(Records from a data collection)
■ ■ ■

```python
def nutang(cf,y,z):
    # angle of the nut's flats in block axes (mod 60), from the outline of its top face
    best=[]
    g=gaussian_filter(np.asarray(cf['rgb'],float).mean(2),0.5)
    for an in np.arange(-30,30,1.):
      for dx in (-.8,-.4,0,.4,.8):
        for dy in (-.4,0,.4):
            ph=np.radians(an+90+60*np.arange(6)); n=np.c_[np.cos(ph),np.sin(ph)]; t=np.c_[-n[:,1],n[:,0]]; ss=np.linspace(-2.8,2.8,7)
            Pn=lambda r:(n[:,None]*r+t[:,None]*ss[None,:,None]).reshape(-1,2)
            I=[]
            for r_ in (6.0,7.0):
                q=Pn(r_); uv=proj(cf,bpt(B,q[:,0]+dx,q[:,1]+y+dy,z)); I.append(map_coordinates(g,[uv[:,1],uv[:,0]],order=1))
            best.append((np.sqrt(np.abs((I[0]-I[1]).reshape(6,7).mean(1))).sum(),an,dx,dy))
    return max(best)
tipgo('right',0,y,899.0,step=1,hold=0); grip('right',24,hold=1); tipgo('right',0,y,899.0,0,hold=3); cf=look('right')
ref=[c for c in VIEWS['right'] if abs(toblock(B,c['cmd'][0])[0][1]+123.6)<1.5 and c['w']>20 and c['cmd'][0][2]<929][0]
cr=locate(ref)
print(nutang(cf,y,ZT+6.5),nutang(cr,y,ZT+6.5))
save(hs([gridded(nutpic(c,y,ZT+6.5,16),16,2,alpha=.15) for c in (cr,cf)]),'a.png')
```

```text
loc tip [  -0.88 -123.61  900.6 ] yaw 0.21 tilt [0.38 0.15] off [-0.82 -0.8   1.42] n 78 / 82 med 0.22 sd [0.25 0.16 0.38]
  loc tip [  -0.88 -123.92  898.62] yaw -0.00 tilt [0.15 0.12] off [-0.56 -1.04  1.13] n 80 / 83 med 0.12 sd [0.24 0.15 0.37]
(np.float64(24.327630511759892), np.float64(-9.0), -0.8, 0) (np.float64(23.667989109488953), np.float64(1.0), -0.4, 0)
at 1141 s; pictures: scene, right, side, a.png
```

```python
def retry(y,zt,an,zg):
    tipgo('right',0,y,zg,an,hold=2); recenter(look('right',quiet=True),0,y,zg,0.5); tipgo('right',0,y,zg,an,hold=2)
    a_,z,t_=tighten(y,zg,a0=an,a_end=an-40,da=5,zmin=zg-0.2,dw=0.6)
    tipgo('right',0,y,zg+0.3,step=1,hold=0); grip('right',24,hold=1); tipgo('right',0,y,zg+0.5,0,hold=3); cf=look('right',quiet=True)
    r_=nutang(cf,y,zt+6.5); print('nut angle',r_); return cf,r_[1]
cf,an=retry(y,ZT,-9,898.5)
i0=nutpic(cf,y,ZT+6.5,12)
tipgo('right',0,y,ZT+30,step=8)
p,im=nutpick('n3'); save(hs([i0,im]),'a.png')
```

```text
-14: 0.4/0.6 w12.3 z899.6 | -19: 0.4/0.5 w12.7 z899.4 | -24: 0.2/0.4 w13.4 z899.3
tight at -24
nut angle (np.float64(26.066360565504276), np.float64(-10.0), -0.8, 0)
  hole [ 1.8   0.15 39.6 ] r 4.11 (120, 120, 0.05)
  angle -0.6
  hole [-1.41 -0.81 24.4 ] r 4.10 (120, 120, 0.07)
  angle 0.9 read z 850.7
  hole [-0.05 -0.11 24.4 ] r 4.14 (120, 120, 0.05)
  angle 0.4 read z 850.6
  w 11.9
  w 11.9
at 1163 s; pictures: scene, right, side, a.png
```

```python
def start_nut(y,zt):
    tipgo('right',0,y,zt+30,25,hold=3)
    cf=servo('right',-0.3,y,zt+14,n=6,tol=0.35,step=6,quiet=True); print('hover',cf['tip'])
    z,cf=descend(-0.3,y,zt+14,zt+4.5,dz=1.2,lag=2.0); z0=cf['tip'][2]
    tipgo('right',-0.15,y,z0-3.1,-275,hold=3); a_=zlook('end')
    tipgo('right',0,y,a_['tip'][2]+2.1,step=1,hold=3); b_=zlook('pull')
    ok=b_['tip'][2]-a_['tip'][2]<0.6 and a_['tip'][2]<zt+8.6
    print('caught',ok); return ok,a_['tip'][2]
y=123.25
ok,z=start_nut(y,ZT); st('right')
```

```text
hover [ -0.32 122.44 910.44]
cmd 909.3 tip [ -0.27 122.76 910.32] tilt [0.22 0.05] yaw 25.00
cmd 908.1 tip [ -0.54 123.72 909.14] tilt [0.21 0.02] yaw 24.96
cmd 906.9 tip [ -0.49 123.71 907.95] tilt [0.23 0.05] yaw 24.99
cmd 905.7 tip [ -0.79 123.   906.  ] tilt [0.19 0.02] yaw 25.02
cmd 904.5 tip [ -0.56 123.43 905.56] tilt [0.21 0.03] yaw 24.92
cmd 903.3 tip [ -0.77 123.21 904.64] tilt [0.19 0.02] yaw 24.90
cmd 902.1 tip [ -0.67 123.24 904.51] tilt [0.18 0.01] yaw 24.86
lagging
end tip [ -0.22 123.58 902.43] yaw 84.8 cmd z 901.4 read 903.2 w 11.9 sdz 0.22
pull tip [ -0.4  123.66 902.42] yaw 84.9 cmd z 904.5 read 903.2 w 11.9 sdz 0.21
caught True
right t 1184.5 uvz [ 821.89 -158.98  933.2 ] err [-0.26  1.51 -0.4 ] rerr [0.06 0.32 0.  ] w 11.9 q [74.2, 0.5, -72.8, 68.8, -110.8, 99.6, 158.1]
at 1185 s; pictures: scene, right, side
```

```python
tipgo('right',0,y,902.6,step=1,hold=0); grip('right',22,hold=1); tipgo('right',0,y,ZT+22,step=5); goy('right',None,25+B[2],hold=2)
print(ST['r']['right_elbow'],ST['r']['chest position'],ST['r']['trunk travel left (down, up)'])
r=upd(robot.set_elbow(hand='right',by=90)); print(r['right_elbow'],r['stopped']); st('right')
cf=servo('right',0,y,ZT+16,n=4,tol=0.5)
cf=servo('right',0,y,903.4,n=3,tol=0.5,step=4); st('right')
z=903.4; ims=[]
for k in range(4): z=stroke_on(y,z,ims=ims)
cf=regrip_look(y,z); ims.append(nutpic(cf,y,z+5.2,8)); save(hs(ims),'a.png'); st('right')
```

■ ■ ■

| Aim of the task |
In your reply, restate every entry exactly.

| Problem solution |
```python
def nutang(cf,y,z):
    # angle of the nut's flats in block axes (mod 60), from the outline of its top face
    best=[]
    g=gaussian_filter(np.asarray(cf['rgb'],float).mean(2),0.5)
    for an in np.arange(-30,30,1.):
      for dx in (-.8,-.4,0,.4,.8):
        for dy in (-.4,0,.4):
            ph=np.radians(an+90+60*np.arange(6)); n=np.c_[np.cos(ph),np.sin(ph)]; t=np.c_[-n[:,1],n[:,0]]; ss=np.linspace(-2.8,2.8,7)
            Pn=lambda r:(n[:,None]*r+t[:,None]*ss[None,:,None]).reshape(-1,2)
            I=[]
            for r_ in (6.0,7.0):
                q=Pn(r_); uv=proj(cf,bpt(B,q[:,0]+dx,q[:,1]+y+dy,z)); I.append(map_coordinates(g,[uv[:,1],uv[:,0]],order=1))
            best.append((np.sqrt(np.abs((I[0]-I[1]).reshape(6,7).mean(1))).sum(),an,dx,dy))
    return max(best)
tipgo('right',0,y,899.0,step=1,hold=0); grip('right',24,hold=1); tipgo('right',0,y,899.0,0,hold=3); cf=look('right')
ref=[c for c in VIEWS['right'] if abs(toblock(B,c['cmd'][0])[0][1]+123.6)<1.5 and c['w']>20 and c['cmd'][0][2]<929][0]
cr=locate(ref)
print(nutang(cf,y,ZT+6.5),nutang(cr,y,ZT+6.5))
save(hs([gridded(nutpic(c,y,ZT+6.5,16),16,2,alpha=.15) for c in (cr,cf)]),'a.png')
```

```text
loc tip [  -0.88 -123.61  900.6 ] yaw 0.21 tilt [0.38 0.15] off [-0.82 -0.8   1.42] n 78 / 82 med 0.22 sd [0.25 0.16 0.38]
  loc tip [  -0.88 -123.92  898.62] yaw -0.00 tilt [0.15 0.12] off [-0.56 -1.04  1.13] n 80 / 83 med 0.12 sd [0.24 0.15 0.37]
(np.float64(24.327630511759892), np.float64(-9.0), -0.8, 0) (np.float64(23.667989109488953), np.float64(1.0), -0.4, 0)
at 1141 s; pictures: scene, right, side, a.png
```

```python
def retry(y,zt,an,zg):
    tipgo('right',0,y,zg,an,hold=2); recenter(look('right',quiet=True),0,y,zg,0.5); tipgo('right',0,y,zg,an,hold=2)
    a_,z,t_=tighten(y,zg,a0=an,a_end=an-40,da=5,zmin=zg-0.2,dw=0.6)
    tipgo('right',0,y,zg+0.3,step=1,hold=0); grip('right',24,hold=1); tipgo('right',0,y,zg+0.5,0,hold=3); cf=look('right',quiet=True)
    r_=nutang(cf,y,zt+6.5); print('nut angle',r_); return cf,r_[1]
cf,an=retry(y,ZT,-9,898.5)
i0=nutpic(cf,y,ZT+6.5,12)
tipgo('right',0,y,ZT+30,step=8)
p,im=nutpick('n3'); save(hs([i0,im]),'a.png')
```

```text
-14: 0.4/0.6 w12.3 z899.6 | -19: 0.4/0.5 w12.7 z899.4 | -24: 0.2/0.4 w13.4 z899.3
tight at -24
nut angle (np.float64(26.066360565504276), np.float64(-10.0), -0.8, 0)
  hole [ 1.8   0.15 39.6 ] r 4.11 (120, 120, 0.05)
  angle -0.6
  hole [-1.41 -0.81 24.4 ] r 4.10 (120, 120, 0.07)
  angle 0.9 read z 850.7
  hole [-0.05 -0.11 24.4 ] r 4.14 (120, 120, 0.05)
  angle 0.4 read z 850.6
  w 11.9
  w 11.9
at 1163 s; pictures: scene, right, side, a.png
```

```python
def start_nut(y,zt):
    tipgo('right',0,y,zt+30,25,hold=3)
    cf=servo('right',-0.3,y,zt+14,n=6,tol=0.35,step=6,quiet=True); print('hover',cf['tip'])
    z,cf=descend(-0.3,y,zt+14,zt+4.5,dz=1.2,lag=2.0); z0=cf['tip'][2]
    tipgo('right',-0.15,y,z0-3.1,-275,hold=3); a_=zlook('end')
    tipgo('right',0,y,a_['tip'][2]+2.1,step=1,hold=3); b_=zlook('pull')
    ok=b_['tip'][2]-a_['tip'][2]<0.6 and a_['tip'][2]<zt+8.6
    print('caught',ok); return ok,a_['tip'][2]
y=123.25
ok,z=start_nut(y,ZT); st('right')
```

```text
hover [ -0.32 122.44 910.44]
cmd 909.3 tip [ -0.27 122.76 910.32] tilt [0.22 0.05] yaw 25.00
cmd 908.1 tip [ -0.54 123.72 909.14] tilt [0.21 0.02] yaw 24.96
cmd 906.9 tip [ -0.49 123.71 907.95] tilt [0.23 0.05] yaw 24.99
cmd 905.7 tip [ -0.79 123.   906.  ] tilt [0.19 0.02] yaw 25.02
cmd 904.5 tip [ -0.56 123.43 905.56] tilt [0.21 0.03] yaw 24.92
cmd 903.3 tip [ -0.77 123.21 904.64] tilt [0.19 0.02] yaw 24.90
cmd 902.1 tip [ -0.67 123.24 904.51] tilt [0.18 0.01] yaw 24.86
lagging
end tip [ -0.22 123.58 902.43] yaw 84.8 cmd z 901.4 read 903.2 w 11.9 sdz 0.22
pull tip [ -0.4  123.66 902.42] yaw 84.9 cmd z 904.5 read 903.2 w 11.9 sdz 0.21
caught True
right t 1184.5 uvz [ 821.89 -158.98  933.2 ] err [-0.26  1.51 -0.4 ] rerr [0.06 0.32 0.  ] w 11.9 q [74.2, 0.5, -72.8, 68.8, -110.8, 99.6, 158.1]
at 1185 s; pictures: scene, right, side
```

```python
tipgo('right',0,y,902.6,step=1,hold=0); grip('right',22,hold=1); tipgo('right',0,y,ZT+22,step=5); goy('right',None,25+B[2],hold=2)
print(ST['r']['right_elbow'],ST['r']['chest position'],ST['r']['trunk travel left (down, up)'])
r=upd(robot.set_elbow(hand='right',by=90)); print(r['right_elbow'],r['stopped']); st('right')
cf=servo('right',0,y,ZT+16,n=4,tol=0.5)
cf=servo('right',0,y,903.4,n=3,tol=0.5,step=4); st('right')
z=903.4; ims=[]
for k in range(4): z=stroke_on(y,z,ims=ims)
cf=regrip_look(y,z); ims.append(nutpic(cf,y,z+5.2,8)); save(hs(ims),'a.png'); st('right')
```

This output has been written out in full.